John Alexander Skelton’s latest look book begins and ends with pictures in which you can make out the clothes, but only just: A pair of wanderers are seen walking down a muddy gravel pathway, the silhouettes of their fitted jackets and billowing trousers (and one jaunty hat) standing in contrast to the murky green of rolling hills in the Peak District. In the final image, we see the same duo wandering back along the same path slowly enveloped by mist.

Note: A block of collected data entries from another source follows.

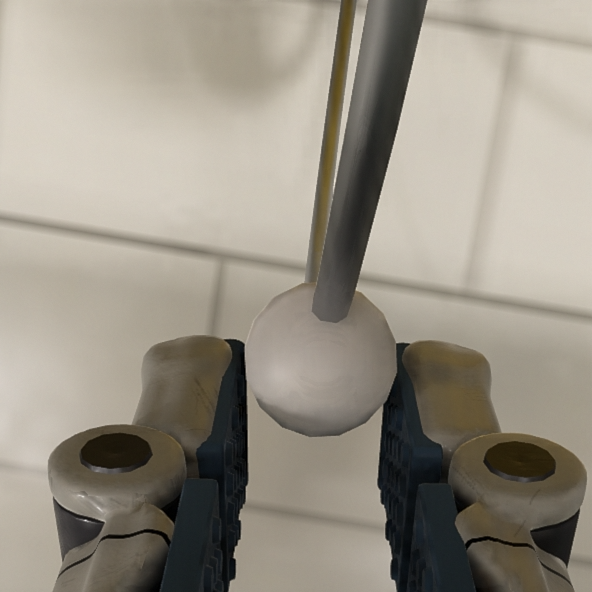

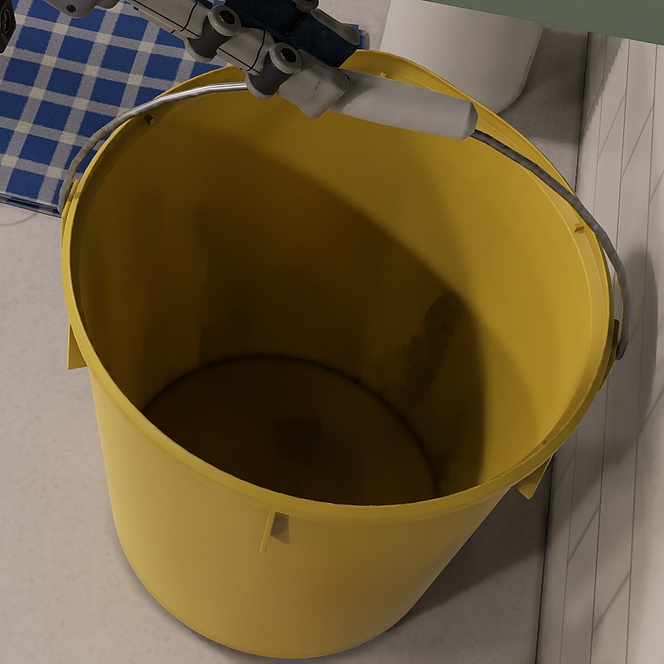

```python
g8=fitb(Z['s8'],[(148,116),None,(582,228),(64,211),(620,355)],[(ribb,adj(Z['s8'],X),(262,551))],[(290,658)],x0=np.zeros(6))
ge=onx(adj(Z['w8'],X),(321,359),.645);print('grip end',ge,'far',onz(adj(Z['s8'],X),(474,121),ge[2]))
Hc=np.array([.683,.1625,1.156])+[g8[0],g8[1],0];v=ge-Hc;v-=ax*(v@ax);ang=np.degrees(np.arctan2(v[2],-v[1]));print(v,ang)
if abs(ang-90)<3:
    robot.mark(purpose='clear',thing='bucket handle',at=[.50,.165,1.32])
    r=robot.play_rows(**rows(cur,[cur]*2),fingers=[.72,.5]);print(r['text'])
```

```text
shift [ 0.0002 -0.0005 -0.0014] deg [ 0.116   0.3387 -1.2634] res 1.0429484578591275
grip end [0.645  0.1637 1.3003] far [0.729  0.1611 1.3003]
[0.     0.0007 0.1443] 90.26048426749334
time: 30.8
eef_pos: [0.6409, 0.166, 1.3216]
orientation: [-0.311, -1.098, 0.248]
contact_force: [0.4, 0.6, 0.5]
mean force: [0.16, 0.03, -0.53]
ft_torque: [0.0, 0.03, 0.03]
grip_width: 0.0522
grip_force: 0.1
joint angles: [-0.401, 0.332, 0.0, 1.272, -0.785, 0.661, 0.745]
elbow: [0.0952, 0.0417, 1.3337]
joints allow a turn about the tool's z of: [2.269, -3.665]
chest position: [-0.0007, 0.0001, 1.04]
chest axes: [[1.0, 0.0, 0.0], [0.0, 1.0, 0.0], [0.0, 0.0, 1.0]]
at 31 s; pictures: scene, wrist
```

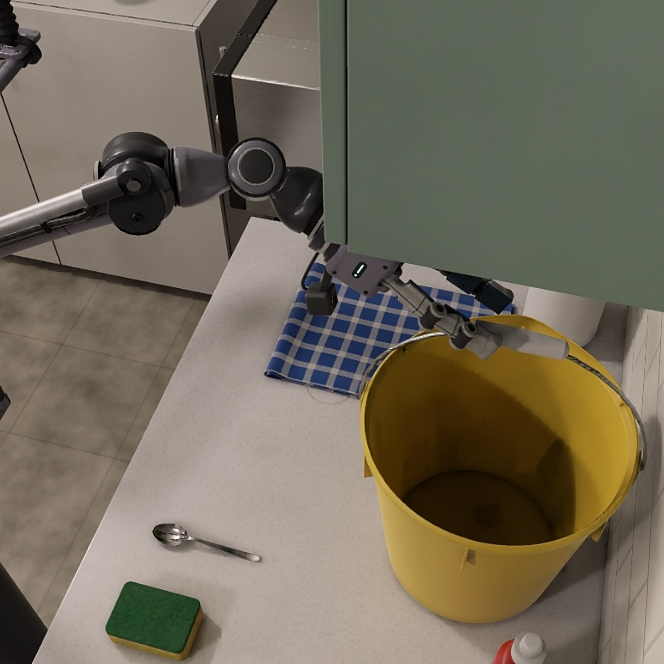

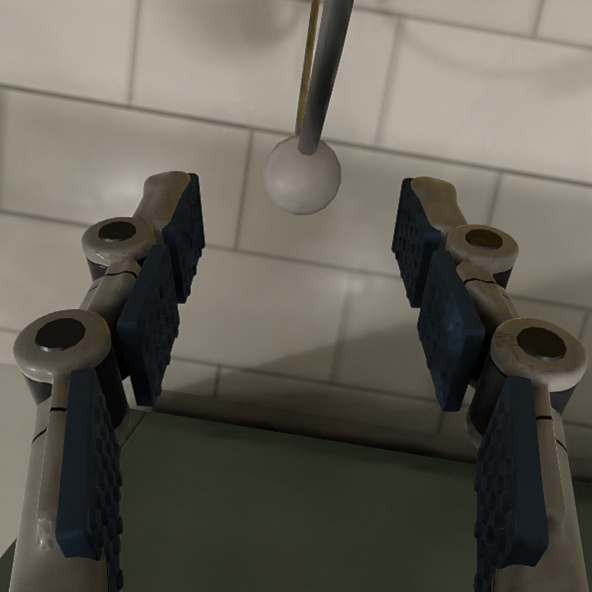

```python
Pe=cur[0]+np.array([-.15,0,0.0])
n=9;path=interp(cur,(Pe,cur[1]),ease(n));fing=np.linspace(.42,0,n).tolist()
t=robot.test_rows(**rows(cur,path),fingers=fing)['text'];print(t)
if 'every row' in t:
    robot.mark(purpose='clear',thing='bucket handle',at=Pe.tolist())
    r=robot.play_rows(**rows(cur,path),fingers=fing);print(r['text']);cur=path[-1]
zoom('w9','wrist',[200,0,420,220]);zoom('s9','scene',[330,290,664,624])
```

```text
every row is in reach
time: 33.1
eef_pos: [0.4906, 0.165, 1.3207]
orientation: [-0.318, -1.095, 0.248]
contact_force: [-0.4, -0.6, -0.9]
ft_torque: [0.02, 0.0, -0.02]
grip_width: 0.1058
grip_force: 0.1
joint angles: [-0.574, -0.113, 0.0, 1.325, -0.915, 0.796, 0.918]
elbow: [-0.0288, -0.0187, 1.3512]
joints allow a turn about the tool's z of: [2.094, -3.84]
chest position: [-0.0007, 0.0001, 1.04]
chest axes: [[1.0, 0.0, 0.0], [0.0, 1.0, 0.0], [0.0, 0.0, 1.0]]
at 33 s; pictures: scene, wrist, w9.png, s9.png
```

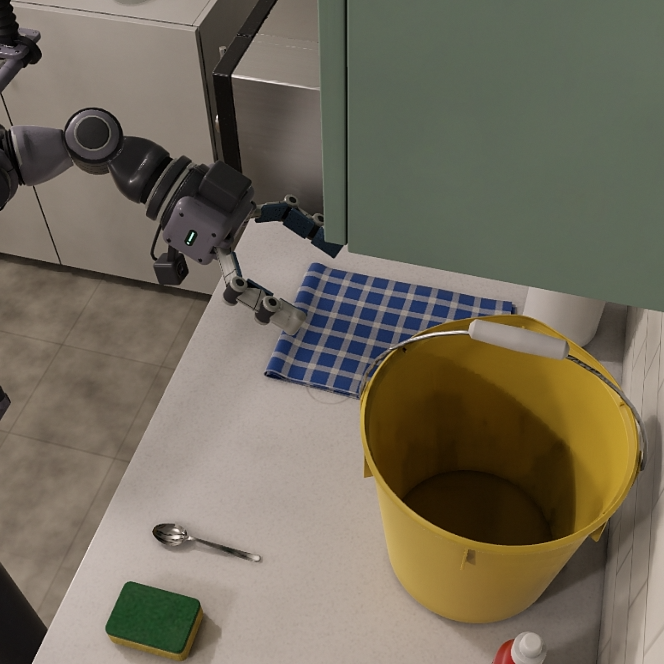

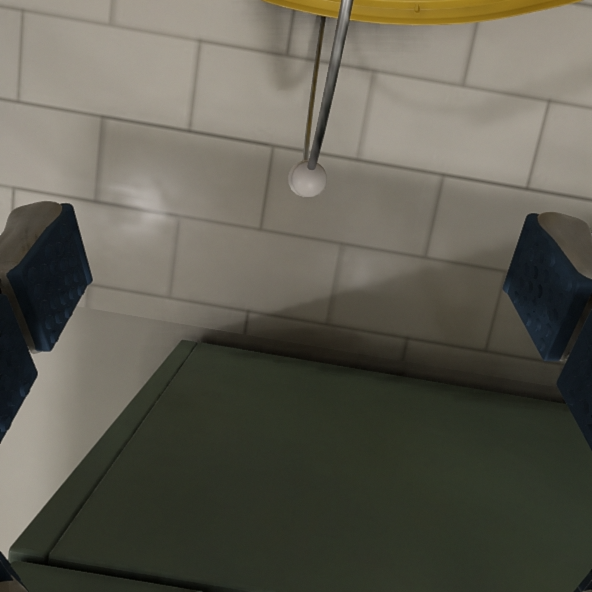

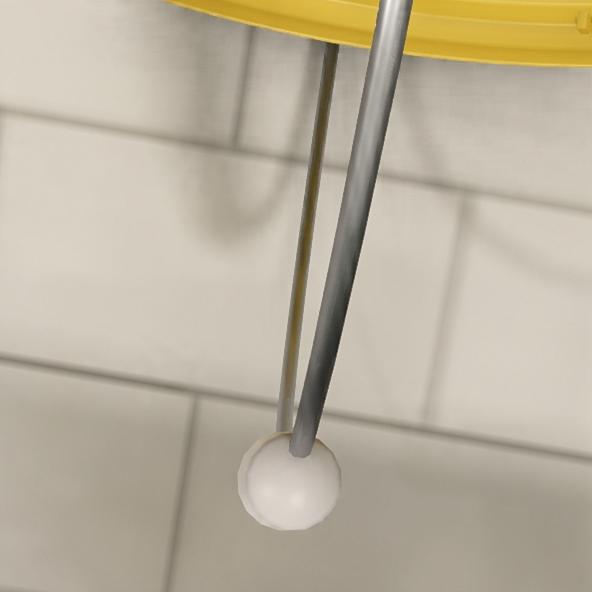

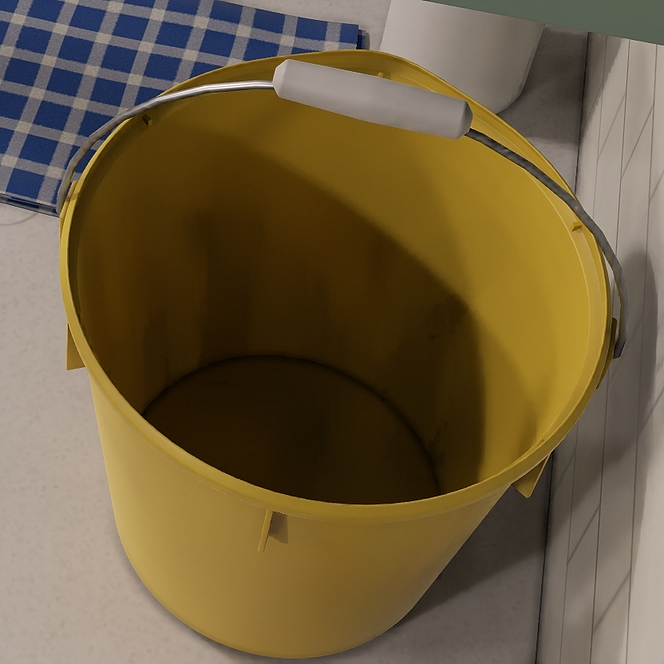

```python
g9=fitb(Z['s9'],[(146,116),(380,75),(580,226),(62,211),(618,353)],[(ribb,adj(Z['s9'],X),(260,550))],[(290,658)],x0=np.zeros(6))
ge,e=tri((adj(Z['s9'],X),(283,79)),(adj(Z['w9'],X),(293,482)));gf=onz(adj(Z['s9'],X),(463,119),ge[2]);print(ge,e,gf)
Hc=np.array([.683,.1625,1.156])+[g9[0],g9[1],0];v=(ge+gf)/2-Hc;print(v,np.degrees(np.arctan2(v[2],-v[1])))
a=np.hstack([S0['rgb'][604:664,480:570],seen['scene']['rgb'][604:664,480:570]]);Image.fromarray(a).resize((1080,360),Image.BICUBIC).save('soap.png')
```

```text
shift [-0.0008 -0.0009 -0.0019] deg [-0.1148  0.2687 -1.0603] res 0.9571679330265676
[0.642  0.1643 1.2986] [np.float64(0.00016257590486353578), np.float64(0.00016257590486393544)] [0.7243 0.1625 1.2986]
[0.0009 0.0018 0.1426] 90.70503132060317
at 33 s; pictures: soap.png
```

It was a suitably cinematic framing device for the collection, which took its cues from the Sheffield Clarion Ramblers, an early 20th-century walking club in the north of England that Skelton was drawn to as much for their passionate belief in the restorative properties of the great outdoors as he was for their socialist politics. (The group was instrumental in the establishment of Britain’s freedom to roam laws, allowing public access to private countryside land for recreational purposes, after participating in the mass trespass of Kinder Scout—the exact spot where Skelton’s look book was shot—back in 1932.) More specifically, Skelton honed in on a figure called Bert Ward, a Labour Party politician and activist who created illustrated guidebooks for walkers. “When he would take people rambling, he would want to educate them on the local history, or the local geology, or the local folklore,” Skelton explained. “He made it into a cultural pursuit as well as a physical one.”
Of course, as a designer, Skelton was equally fascinated by the elegant outfits worn by many of the ramblers back in the day: Before the development of proper walking gear, most would take their strolls in tailoring and boots. “I was thinking about ramblers today, and the clothes are so awful it’s sort of depressing—all this neon and so much gear that’s unnecessary for what they’re doing,” he added. “I started thinking about what I would want to wear as a rambler, and that was really the basis for the collection.”
Skelton’s skill as a designer lies in his ability to spin a yarn—in both senses of the term. With the brilliant (and somewhat unexpected) origin for the collection lying in sportswear, he explored a handful of new techniques that married the old-world spirit of his clothes with a romantic sense of the outdoors. Most striking were the beautiful waxed jackets in scorched earth yellows and reds, their wonky proportions prettified with a historic technique of applying beeswax to the cotton (more sustainable than paraffin wax, and more beautiful too, with its textural craquelure effect). Shirts and tunics cut from breezy Japanese linens could be worn to climb any mountain in style, and they came stamped and embroidered with pilgrim patches sourced from the digital archives of The Metropolitan Museum of Art—many of them from centuries of worshippers traveling to Canterbury to pay their respects at the shrine of Thomas Becket—or featured those motifs on brooches created by Skelton’s regulator, the jeweler Slim Barrett.
From this maelstrom of cultural references (the medieval, the religious, the Gothic) and sartorial references (tailoring, historic sportswear, forgotten corners of British craftsmanship), Skelton whizzed up something strangely chic and utterly desirable. It would be enough to make you want to put on your walking boots and hit the great outdoors immediately—even if your destination is a gloomy English morning on Kinder Scout.